Documentary Tip #17: Edit a Midpoint

I was prepared to dislike Getting Clear: Scientology and the Prison of Belief.

The subtitle alone raised my suspicion that HBO Documentary Films had settled on a religion-bashing film that obscured the profound human quest for meaning.

As a New York Times critic put it, director Alex Gibney “enters swinging and keeps on swinging, come(ing) across as less interested in understanding Scientology than in exposing its secrets…”

Even so, this powerful investigative documentary won me over, partly through storytelling that was so masterful the film was nominated for seven Emmys, including Picture Editing.

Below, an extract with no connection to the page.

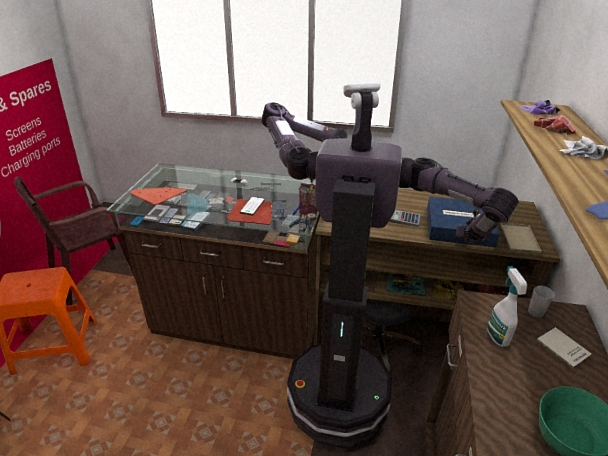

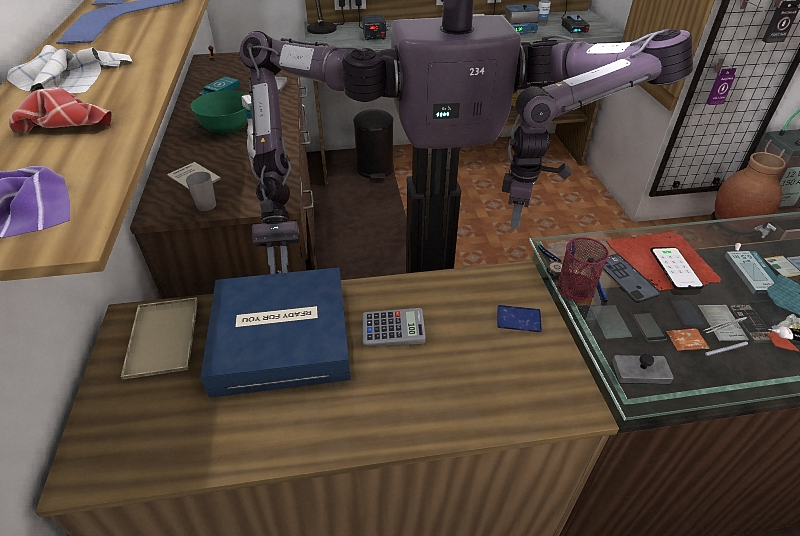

Case in point: halfway through the second act, the editor crafted what screenwriters call a “midpoint”: typically a life or death crisis.

“A simmering crisis finally came to a boil,” says the narrator about IRS demands.

“Just from a simple accounting basis, it was life or death,” says a former Scientology leader.” If we don’t get exemption, we die. If we get it, we survive.”

This well-crafted midpoint crisis kept me on the edge of my seat.

Getting Clear is also worth watching to study the narration. Short, descriptive sentences advance the plot, disrupting the myth that viewers find an omniscient narrator off-putting.

In this case, the “voice of god” is the ideal storytelling vehicle for a riveting morality tale, earning director Alex Gibney an Emmy for Writing for Nonfiction Programming. I loved the film.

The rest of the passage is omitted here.